UK conservation charity

Save the Elephants (STE) is a research and conservation organization, founded in 1993 by Iain Douglas-Hamilton. It is a UK-registered charity headquartered in Nairobi, with its principal research station in Samburu National Reserve in northern Kenya.

STE's mission is to secure a future for elephants and sustain the beauty and ecological integrity of the places they live, to promote man's delight in their intelligence and the diversity of their world, and to develop a tolerant relationship between the two species.

The elephants of Samburu are now one of the best-studied elephant populations in the world, with detailed histories of almost 1,000 individuals and their interactions over the last 29 years. Data from their behaviour and population dynamics have allowed scientists to understand the impacts of the ivory poaching crisis on populations across Africa.

STE utilizes radio and GPS tracking to collect real-time information on elephants' movements, which is used in efforts to protect herds from poachers. In addition, the long-term data is used to influence landscape planning with respect to elephant habitats.

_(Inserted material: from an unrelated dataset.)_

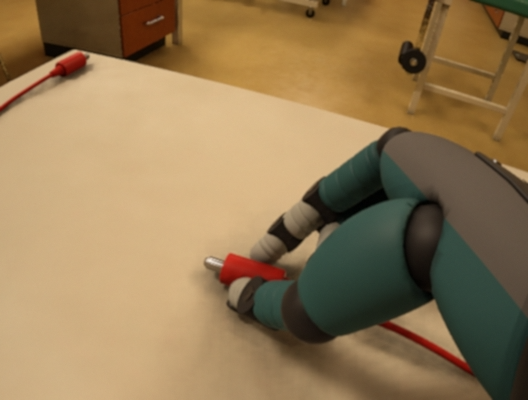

In 2013, STE launched the Elephant Crisis Fund, run jointly with the Wildlife Conservation Network. Its stated goal is to support organizations that aim to reduce the elephant poaching and trafficking of ivory. Since then, the ECF has funded 104 partners, conducting 415 projects in 44 countries across Africa and Asia. According to the organization, 100% of the funds raised have been directed to field projects.